PLYMOUTH, MI, March 1, 2018 -- My client was charged in the 35th District Court in Wayne County by the City of Northville after defendant ran off the roadway and struck a sign. Although the performance of field sobriety tests was not horrible, defendant certainly did not pass the field sobriety tests. The PBT was a .18, and the Datamaster breath test was .15.
All of the local jurisdictions in the 35th District Court are pretty reasonable but not exceptionally lenient. This includes City of Plymouth, Plymouth Township, Northville Township, and Canton. All of these jurisdictions are represented by smaller, local firms. But the City of Northville is represented by a large firm, Plunkett Cooney, which is one of the largest law firms in Michigan. I have no idea why a large law firm would toy around with criminal prosecution work, or why the City of Northville would engage a large law firm to conduct criminal prosecutions, but I am more than happy to square off against a big law firm.
Problems date back to the inception of the case. I filed my normal discovery demands and FOIA requests on the case. I received two bills: one bill for $42.29 and a second bill for $255.55. These two bills were for disclosure of identical materials. I sent off an angry email asking the City of Northville to explain why I was receiving two bills for the same material, demanding to know if they were intending to hold back some information unless the larger sum was paid. I was told by Plunkett Cooney attorneys that I was engaging in "baseless and ridiculous rants, accusations and threats." Nonetheless, they agreed to release the information, and my client paid the $42.29.
At the very first pretrial, I was told that "the City of Northville doesn't deal on drunk driving cases." With a raised eyebrow from the prosecutor, I was asked what I intended to do, and I couldn't blurt out the words "jury trial" quickly enough. I immediately walked down the hall and mentioned this to the other local prosecutors, and we literally had a good laugh over this policy. By imposing a "no deals / no reduction" policy, the prosecutors make the decision to go to trial an easy one, and I love taking cases to trial.

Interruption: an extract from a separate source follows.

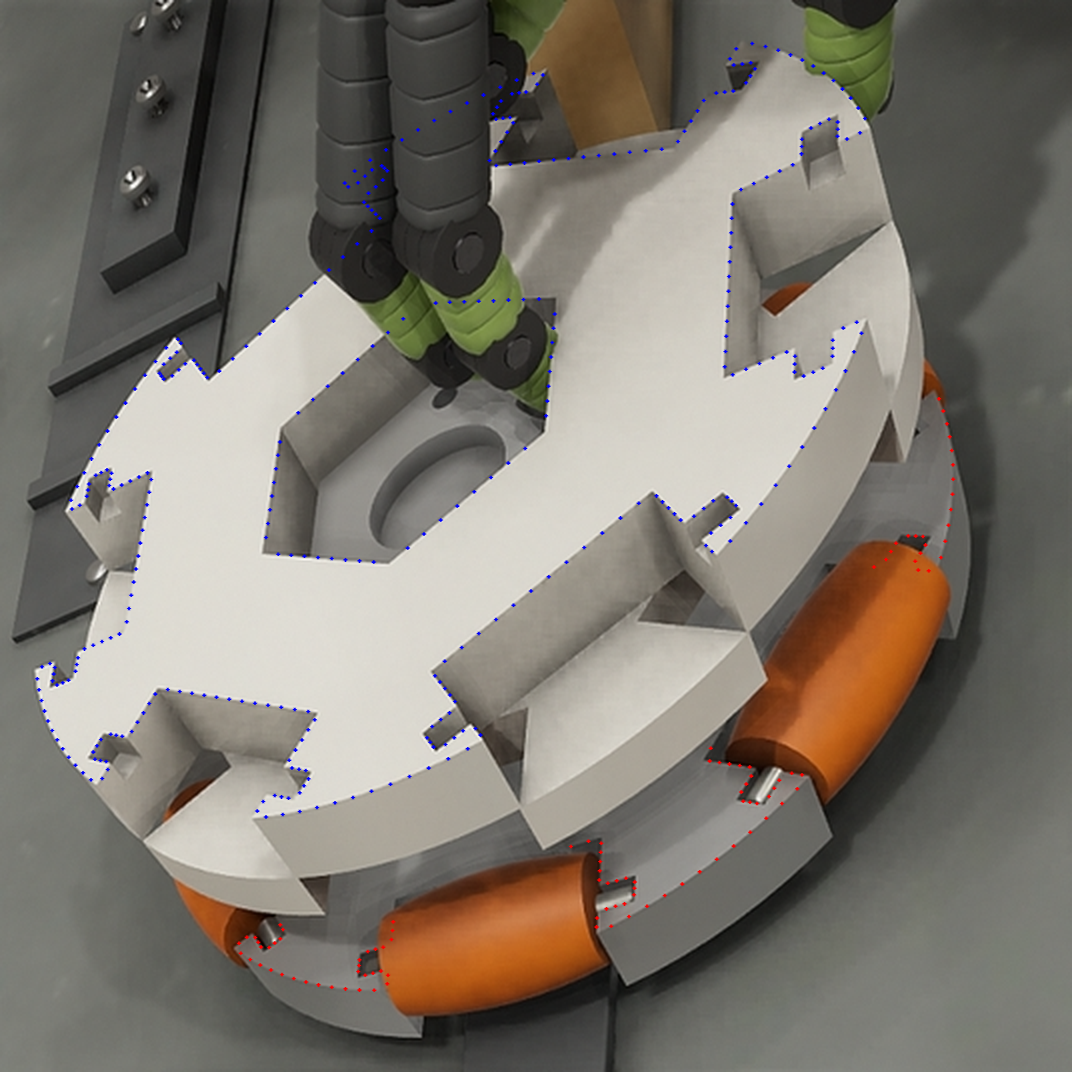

At a trial management conference, the City of Northville shifted course and decided that they might be willing to deal, offering my client an impaired. Clearly, the "no deals" policy extends only to simple cases where the attorney is not willing to fight the charge. A reduction from OWI to operating while impaired is not a significant victory, but this how most jurisdictions will resolve a first-time drunk driving offense in Michigan.

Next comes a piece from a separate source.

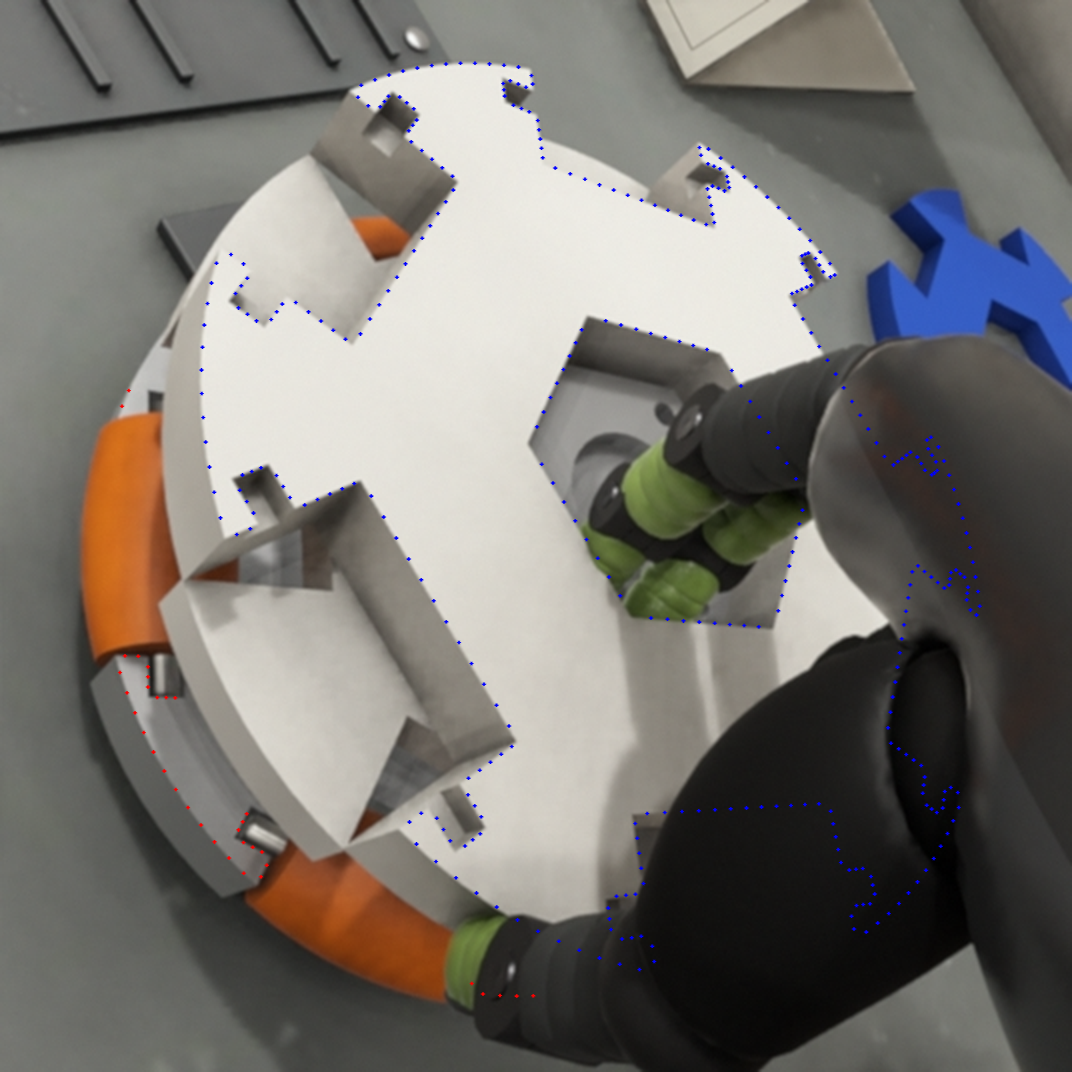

Unfortunately, while these charges were pending, my client picked up another offense in a bad jurisdiction. With a first offense, most people will avoid jail, but if there is a prior conviction, jail is a real possibility. In a bad jurisdiction, it is nearly certain. Now the pressure was on. If I could not beat the City of Northville, my client was very likely going to do some jail time in the bad jurisdiction.
At the TMC, we were forced by these circumstances to proceed with our defense. The trial court judge set some strict cutoffs, and I filed lengthy jury instructions and motions.
The prosecutor responded to my motions, and we conducted an evidentiary hearing. At that hearing, the prosecutor and police officer admitted that they had not reviewed the video recordings prior to the hearing. The trial court judge told the prosecutor and the officer at that time that they were required to prepare for a hearing whenever they go up against me because he knew that I had reviewed the materials. I had, but recall my earlier "baseless and ridiculous rants" regarding mandatory disclosures? I was surprised to learn that the prosecutor's video had audio. Mine didn't. Despite being surprised, I was able to deal with my client's manner of speaking, admissions, and performance of verbal field sobriety tests on the fly. I won one motion in part, getting a couple of the filed sobriety tests suppressed, and I lost the other motion.
The matter was scheduled for jury trial, and the prosecutor agreed to turn over copies of the video that contained audio prior to trial.
In the days leading up to the trial, I peppered the prosecutor with peer reviewed journal articles. This was just for fun. I also asked him to prepare a trial-ready version of the video with audio.
At 6:12 p.m. on the night before trial, I finally got the video with audio. It was not a final trial-ready version of the video, but the prosecutor had at least gotten me the video with audio. I stayed up most of the night preparing a trial-ready version.
On the day of the trial, a senior attorney arrived along with the prosecutor. These two were going to tag team me, and I was bleary-eyed from a long night. I presented my video, and the pair protested. The court officer told them to watch it, and the judge was upset that they had not prepared a final video for trial. The judge also mentioned that the prosecutor had failed to file jury instructions, so mine were adopted.
Jury instructions are incredibly powerful with a jury, and my jury instructions are written as favorably as possible for the defense. This was an awesome turn of events.
Finally, I made a quick motion regarding witness disclosures and noted that the prosecutor had omitted important information that I believed might be critical during the trial. The trial court judge held that we would deal with the matter during trial, but "it sounds like the prosecution might have a major problem getting the breath test admitted."
The prosecutors met with the officer in charge for about 15 minutes in a conference room, walking out with an offer to reckless driving. We accepted.
And that's how a "no deals / no reduction" jurisdiction reduces a .15 OWI accident to a non-drinking and driving offense!